I have nothing to add to this, save for one thing. Documentation of these encouraging events, and many others, has been circulating around the “innernets” for years now; since shortly after the invasion in Spring 2003. This is seldom discussed, although the events are widely known. The alphabet-soup news networks which so regularly are accused of a politically-leftward tilt, who regularly fret over their eroding credibility, and who regularly get kicked in the ass by their own declining ratings as viewers desert them in droves — they could mitigate all of these problems by mentioning a handful of these things more prominently. To the best of my knowledge, very seldom does that happen.
The most bumptious among our anti-war people cite as the basis for their opposition, the mounting death toll among our brave troops. That toll is supposed to be a great concern to them, as is the mission to make it an overriding concern to the rest of us.
I call bullshit on this alleged concern. If the troops are dying for something, they are dying to make the things mentioned in Wilson’s column happen. An anti-war zealot who was concerned about the lives of these troops, would say “I don’t think freeing a nation the size of California from tyranny, capturing Saddam Hussein, giving Iraqis running water and electricity for the first time, free elections, a constitution (etc. etc. etc. etc. etc.) is worth the loss of life in our military” and then such a zealot would give reasons why his cost-benefit equation works out the way it does.
Such a zealot would give evidence that he’s taking these benefits into account, by listing them, and then actually taking them into account. They are, after all, the things for which our troops gave the ultimate sacrifice, whether that exchange was part of the original plan or not.
And the lives and welfare of those troops are supposed to be the objects of all this anti-war concern.
So, no. I don’t think the typical anti-war loudmouth gives a rat’s ass about the dead troops. I should add, of course, that every loudmouth is different. But the paucity of discussion that takes place, about benefits from this military action that are so numerous, is evidence of what I’ve been thinking all along.

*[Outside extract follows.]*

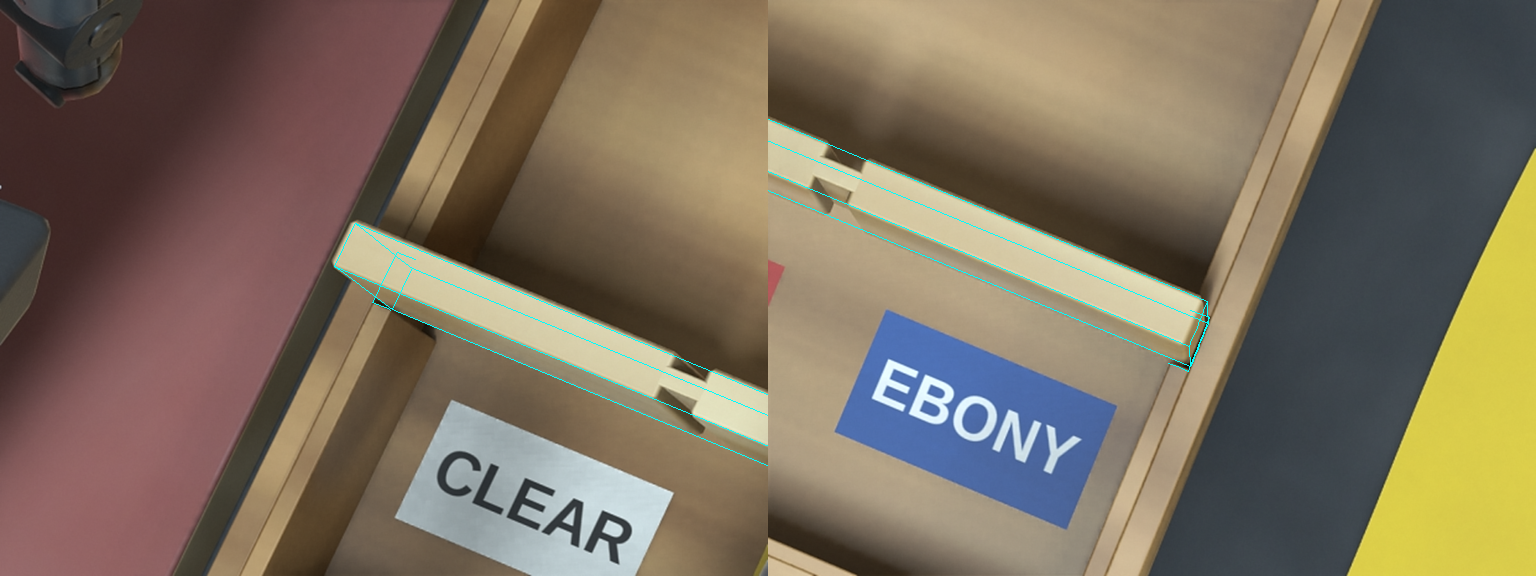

Opposition to the war is all about a desired return to our status quo, where we indulge in overwhelming quantity and intensity of discourse about unimportant things. In recent history, that has meant two things: 1) wealthy old people with summer homes and Winnebagos lobbying for greater medical benefits, at the expense of thirty-something apartment rats struggling to make ends meet; and 2) special-interest organizations representing “minority” gender, ethnic and sexual-preference classes, lowering our national pain-threshold every two years so they can find something to complain and litigate about.

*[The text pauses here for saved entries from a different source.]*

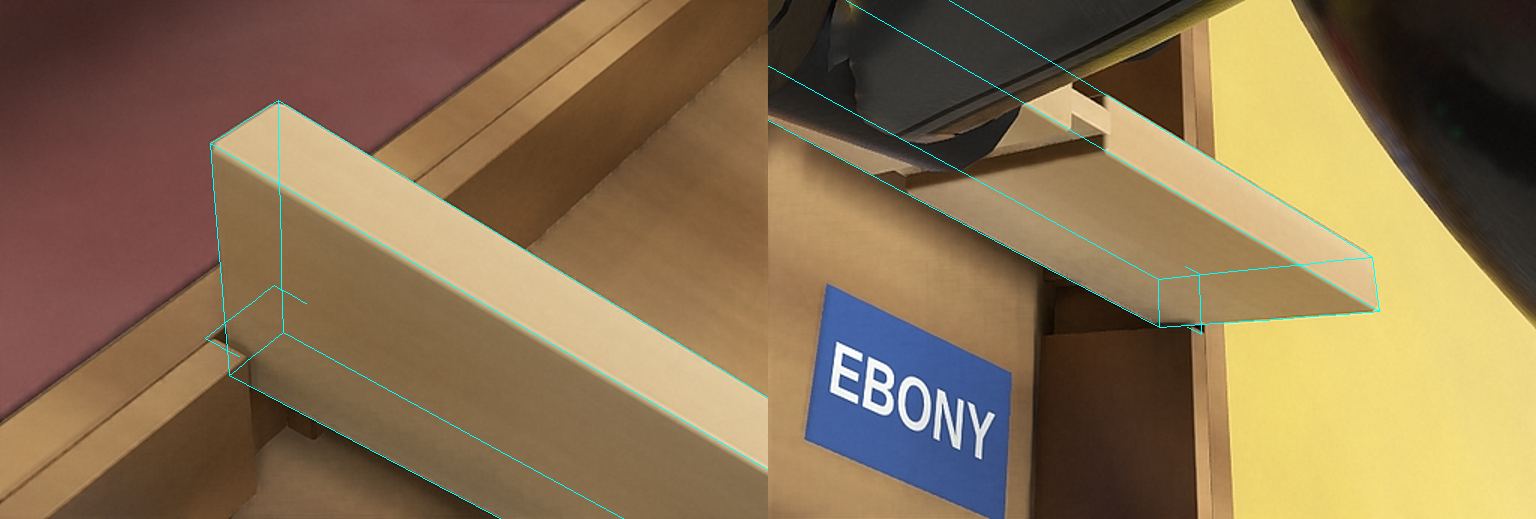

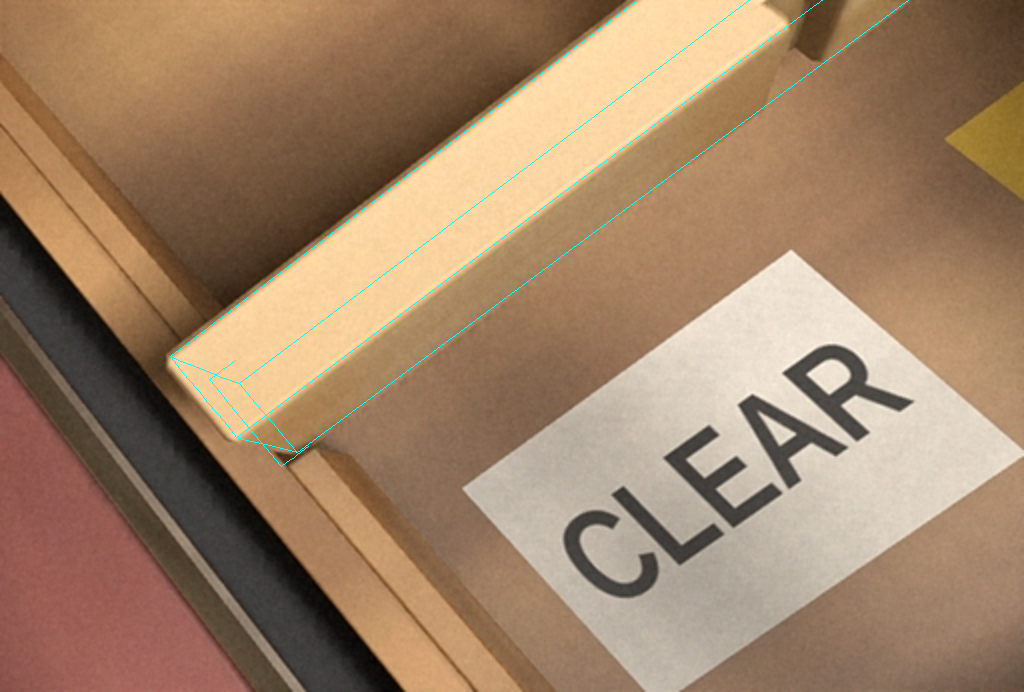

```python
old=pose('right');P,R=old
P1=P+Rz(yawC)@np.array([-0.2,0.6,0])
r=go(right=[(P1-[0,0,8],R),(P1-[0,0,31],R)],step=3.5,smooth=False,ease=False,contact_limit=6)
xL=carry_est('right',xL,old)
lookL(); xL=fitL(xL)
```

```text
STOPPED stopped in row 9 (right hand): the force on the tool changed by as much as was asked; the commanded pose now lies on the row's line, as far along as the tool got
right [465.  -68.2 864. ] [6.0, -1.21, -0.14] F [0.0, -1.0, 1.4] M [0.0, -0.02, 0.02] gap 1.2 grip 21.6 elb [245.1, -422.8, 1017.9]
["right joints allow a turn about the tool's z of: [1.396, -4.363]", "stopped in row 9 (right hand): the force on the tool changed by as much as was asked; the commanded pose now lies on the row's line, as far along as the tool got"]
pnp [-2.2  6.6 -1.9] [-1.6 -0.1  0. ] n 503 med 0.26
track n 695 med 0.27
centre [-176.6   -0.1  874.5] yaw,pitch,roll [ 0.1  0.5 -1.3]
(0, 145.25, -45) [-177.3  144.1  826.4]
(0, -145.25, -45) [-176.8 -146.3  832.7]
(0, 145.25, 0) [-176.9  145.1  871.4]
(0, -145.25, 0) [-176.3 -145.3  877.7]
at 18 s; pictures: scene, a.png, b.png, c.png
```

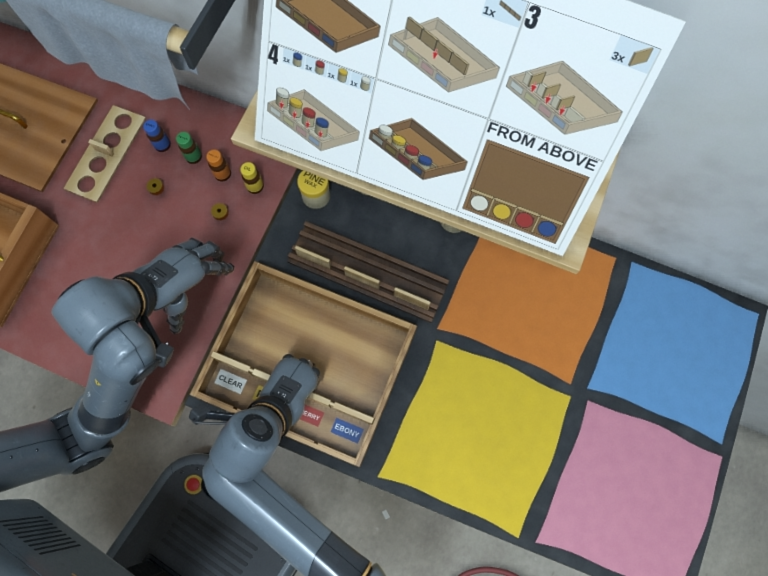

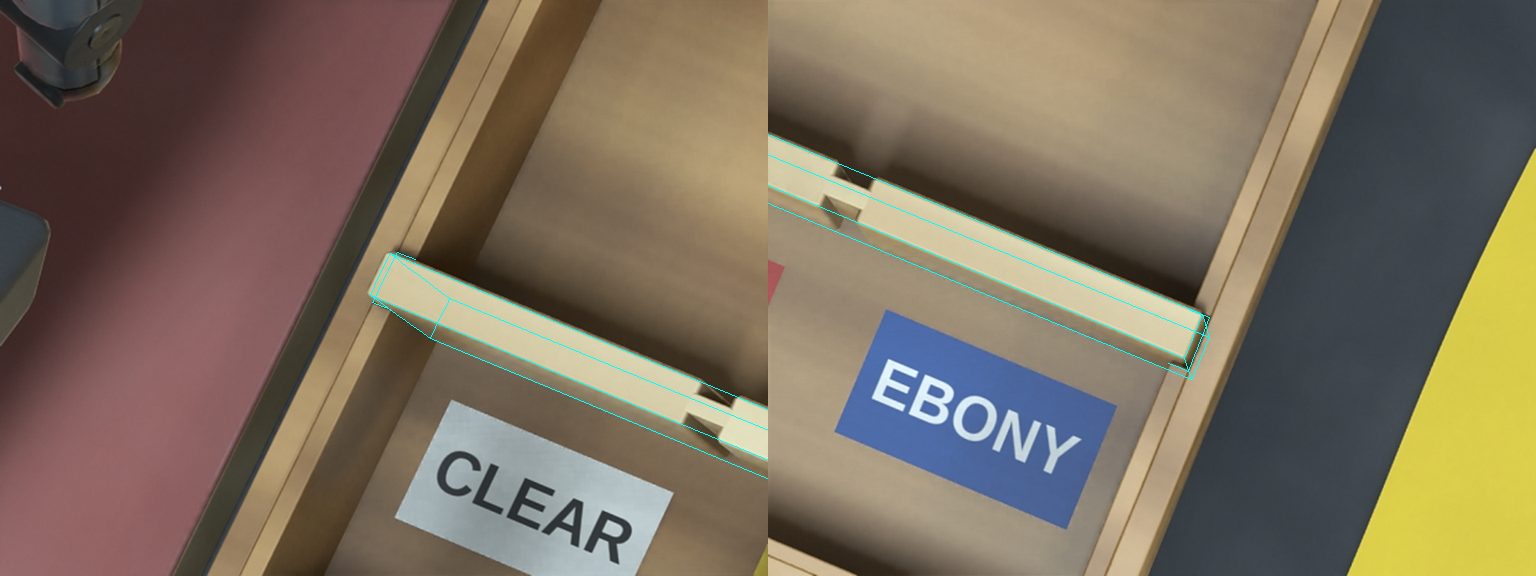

Body bags flying in to Dover AFB make it hard to get worked up about those. REAL hard. That is what they want to stop.
So our anti-war loudmouths are really pissed about those bags.

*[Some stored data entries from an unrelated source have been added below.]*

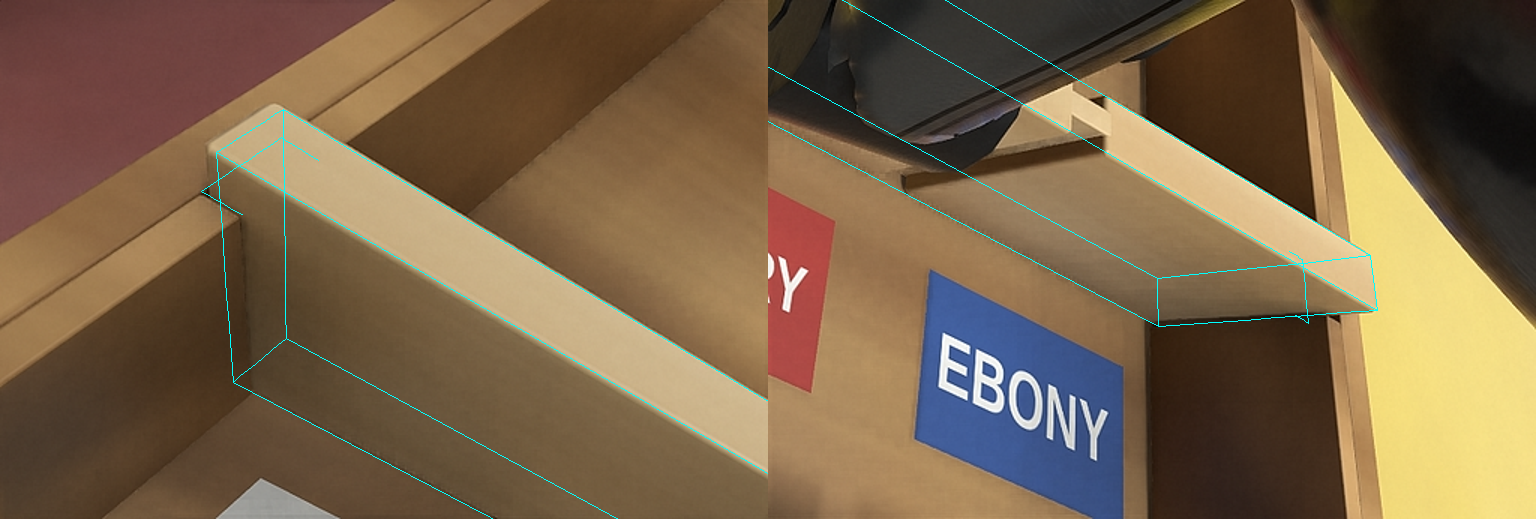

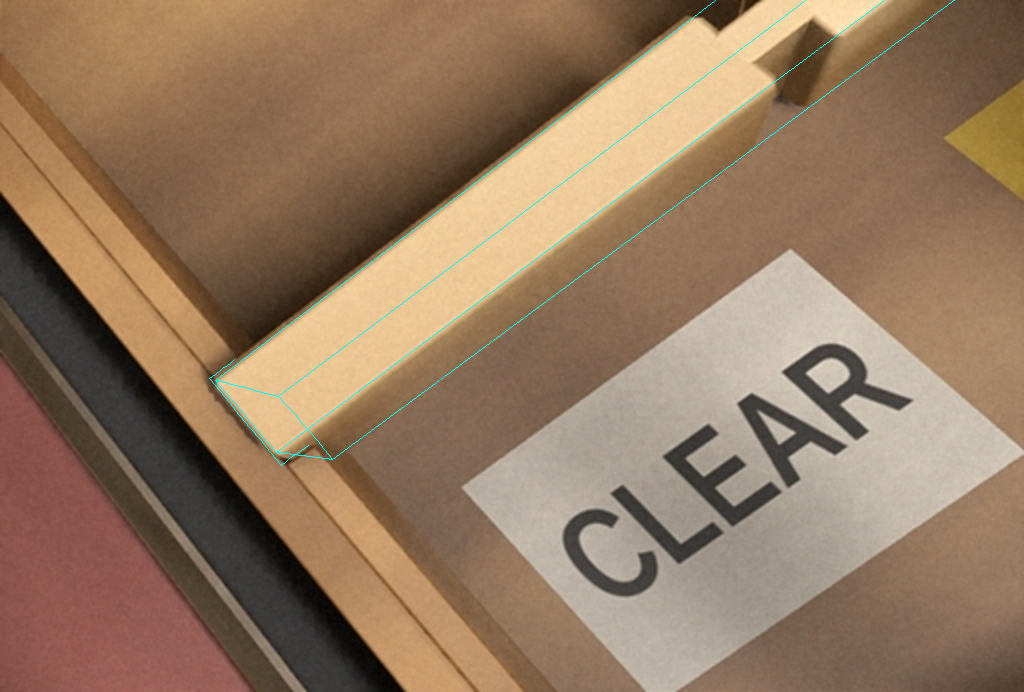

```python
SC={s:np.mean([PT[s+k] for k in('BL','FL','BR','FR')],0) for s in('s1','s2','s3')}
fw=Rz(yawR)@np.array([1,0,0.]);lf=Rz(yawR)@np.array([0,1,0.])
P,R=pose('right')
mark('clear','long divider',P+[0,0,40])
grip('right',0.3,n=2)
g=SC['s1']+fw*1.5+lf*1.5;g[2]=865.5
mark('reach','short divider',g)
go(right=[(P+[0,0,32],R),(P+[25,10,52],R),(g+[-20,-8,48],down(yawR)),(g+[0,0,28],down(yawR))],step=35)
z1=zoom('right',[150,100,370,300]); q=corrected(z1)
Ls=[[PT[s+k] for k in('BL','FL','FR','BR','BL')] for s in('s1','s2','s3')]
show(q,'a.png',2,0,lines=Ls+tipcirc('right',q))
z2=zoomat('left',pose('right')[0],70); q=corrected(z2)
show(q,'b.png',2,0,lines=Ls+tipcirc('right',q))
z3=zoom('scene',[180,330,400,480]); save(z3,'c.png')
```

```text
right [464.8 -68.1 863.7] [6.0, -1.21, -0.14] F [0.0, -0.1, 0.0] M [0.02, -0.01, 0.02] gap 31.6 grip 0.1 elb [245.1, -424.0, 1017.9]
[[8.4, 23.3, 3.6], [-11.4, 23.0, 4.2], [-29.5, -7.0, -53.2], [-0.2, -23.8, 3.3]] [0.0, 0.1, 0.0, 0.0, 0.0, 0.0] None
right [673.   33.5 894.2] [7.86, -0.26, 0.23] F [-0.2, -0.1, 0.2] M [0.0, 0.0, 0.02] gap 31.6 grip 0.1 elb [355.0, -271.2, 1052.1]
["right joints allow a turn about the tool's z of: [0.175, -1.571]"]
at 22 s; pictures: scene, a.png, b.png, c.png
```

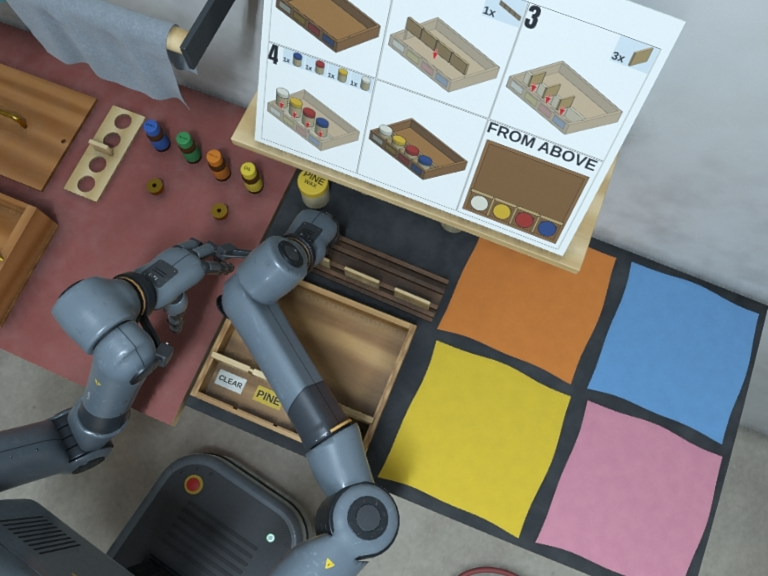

As a group, they generally don’t give a shit about who is IN that bag. You’ll notice they very seldom mention that person — and they mention even less often, the whole point of the noble sacrifice that put that person in there. Evidently, they have an argument that would weaken if they acknowledged anything positive coming from that sacrifice, whatsoever — nevermind that, being a signatory to that sacrifice, the person inside that bag presumably had strong feelings that it was a worthwhile trade.